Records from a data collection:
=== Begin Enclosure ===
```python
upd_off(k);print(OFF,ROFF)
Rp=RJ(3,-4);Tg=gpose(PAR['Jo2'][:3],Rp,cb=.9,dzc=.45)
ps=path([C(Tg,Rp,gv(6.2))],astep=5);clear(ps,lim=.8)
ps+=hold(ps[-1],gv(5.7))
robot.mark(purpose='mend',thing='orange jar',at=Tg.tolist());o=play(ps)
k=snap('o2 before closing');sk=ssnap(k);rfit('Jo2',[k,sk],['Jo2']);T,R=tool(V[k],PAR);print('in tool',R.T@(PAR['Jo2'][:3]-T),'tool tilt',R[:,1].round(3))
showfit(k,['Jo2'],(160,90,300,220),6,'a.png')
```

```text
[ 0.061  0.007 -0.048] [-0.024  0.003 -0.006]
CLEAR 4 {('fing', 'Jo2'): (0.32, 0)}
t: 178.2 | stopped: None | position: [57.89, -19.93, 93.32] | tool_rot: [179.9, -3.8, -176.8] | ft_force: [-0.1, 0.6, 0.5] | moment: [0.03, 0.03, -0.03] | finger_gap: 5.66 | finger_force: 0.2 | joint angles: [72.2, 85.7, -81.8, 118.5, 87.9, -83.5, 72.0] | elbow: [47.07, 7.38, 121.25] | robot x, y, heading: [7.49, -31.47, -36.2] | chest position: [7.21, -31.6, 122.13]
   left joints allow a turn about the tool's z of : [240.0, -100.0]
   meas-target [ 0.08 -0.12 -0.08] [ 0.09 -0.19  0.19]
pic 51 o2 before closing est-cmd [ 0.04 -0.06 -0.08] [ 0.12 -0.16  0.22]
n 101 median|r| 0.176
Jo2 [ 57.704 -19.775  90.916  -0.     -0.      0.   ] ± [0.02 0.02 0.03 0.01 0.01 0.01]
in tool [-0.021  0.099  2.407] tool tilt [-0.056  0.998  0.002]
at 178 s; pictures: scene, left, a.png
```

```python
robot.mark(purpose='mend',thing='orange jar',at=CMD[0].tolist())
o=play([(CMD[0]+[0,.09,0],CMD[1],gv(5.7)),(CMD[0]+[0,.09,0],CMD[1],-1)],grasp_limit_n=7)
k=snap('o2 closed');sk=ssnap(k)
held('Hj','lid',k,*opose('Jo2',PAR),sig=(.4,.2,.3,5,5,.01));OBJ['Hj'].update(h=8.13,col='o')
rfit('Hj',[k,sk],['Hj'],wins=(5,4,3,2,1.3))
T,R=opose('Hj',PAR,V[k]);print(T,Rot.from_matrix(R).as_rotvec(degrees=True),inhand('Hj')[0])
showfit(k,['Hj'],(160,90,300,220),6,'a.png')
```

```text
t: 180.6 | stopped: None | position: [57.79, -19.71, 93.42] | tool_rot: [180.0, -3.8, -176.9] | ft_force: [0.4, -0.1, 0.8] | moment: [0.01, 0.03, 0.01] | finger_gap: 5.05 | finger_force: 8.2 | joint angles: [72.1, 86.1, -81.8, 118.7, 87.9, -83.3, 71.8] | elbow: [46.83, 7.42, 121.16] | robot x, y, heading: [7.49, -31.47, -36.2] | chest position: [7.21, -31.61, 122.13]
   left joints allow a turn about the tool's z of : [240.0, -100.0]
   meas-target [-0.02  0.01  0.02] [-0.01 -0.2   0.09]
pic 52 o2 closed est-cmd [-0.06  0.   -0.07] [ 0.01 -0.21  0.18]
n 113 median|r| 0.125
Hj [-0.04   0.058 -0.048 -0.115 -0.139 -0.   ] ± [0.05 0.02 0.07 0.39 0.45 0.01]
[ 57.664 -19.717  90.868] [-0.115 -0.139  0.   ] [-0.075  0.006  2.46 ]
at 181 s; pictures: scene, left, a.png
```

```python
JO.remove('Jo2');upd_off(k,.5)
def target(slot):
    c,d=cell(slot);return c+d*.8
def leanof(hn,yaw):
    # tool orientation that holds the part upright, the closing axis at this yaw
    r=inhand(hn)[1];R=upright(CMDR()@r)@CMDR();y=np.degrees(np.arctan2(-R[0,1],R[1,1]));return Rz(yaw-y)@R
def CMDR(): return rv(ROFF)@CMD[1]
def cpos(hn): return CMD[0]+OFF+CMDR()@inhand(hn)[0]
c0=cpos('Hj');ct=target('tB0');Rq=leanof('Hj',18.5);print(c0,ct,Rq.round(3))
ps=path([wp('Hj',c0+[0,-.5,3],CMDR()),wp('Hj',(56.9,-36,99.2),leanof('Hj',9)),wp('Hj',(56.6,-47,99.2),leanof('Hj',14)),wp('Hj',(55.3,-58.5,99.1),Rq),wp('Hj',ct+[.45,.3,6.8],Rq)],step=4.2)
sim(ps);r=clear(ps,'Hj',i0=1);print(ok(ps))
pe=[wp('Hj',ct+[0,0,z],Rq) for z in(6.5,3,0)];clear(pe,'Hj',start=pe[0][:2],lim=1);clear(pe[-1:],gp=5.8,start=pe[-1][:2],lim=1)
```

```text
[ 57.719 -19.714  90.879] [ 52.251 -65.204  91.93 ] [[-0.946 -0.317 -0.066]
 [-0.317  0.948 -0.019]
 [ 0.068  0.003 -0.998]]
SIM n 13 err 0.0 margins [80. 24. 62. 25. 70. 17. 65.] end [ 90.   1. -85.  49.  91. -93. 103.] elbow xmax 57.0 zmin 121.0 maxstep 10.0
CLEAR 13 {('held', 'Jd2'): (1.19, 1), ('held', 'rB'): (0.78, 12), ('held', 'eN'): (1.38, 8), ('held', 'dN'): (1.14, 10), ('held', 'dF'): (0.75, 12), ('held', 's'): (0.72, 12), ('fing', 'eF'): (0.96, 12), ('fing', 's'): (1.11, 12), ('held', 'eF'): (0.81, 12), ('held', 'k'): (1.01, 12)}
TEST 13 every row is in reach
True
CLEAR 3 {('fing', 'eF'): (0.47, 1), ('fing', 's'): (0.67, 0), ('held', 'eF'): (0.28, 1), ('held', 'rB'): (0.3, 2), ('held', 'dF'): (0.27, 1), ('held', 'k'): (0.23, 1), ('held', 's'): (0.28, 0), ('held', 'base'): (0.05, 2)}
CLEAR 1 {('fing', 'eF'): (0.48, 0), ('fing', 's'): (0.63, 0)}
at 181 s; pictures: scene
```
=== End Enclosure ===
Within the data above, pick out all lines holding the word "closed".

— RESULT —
k=snap('o2 closed');sk=ssnap(k)
pic 52 o2 closed est-cmd [-0.06  0.   -0.07] [ 0.01 -0.21  0.18]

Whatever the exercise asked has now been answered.